At the moment, given the definition above, I can’t think of anything other than hyperbaric environments that would be covered under the new requirements, but I’ll keep my ear to the ground and pass on any information that seems worth sharing; beyond that, I would do an analysis of equipment for hyperbaric therapy and go from there.
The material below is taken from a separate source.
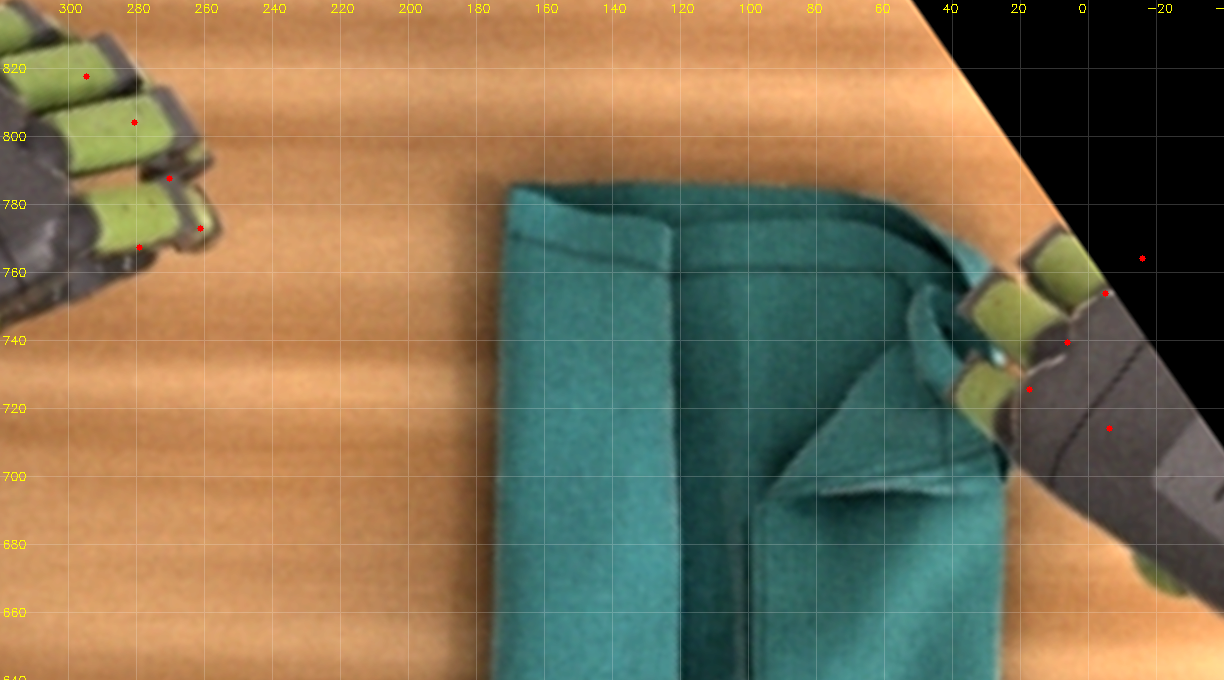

When we consider how we’re going to make this happen (if it isn’t already; I’m thinking/hoping that the gas equipment suppliers are paying attention to the new rules), at the end of the day, compliance with Joint Commission standards and performance elements rests solely in the hands of the organization. Again, presumably/hopefully/expectantly, the vendors from whom you obtain medical gases, equipment, etc., will be familiar with the requirements as they are based on the currently adopted/approved version of NFPA 99, as well as the requirements of the Compressed Gas Association (CGA). I would reach out to them to see what their plans are for compliance, remembering that (at least for the moment) the new requirements apply only to the gases and equipment used in oxygen-enriched atmospheres. I suspect that there will come a time when all related equipment, etc., is similarly labeled, but you may find that in the short term that you will have to keep a close eye on equipment used in surgery, hyperbaric oxygen, etc., to ensure that everything is as it should be. The general concept of not using oil on oxygen equipment is not new, so it may be that this is not going to be as big a struggle as might first appear. I’d be interested in finding out what you learn from the vendors you’re using, just to establish a baseline for advising folks.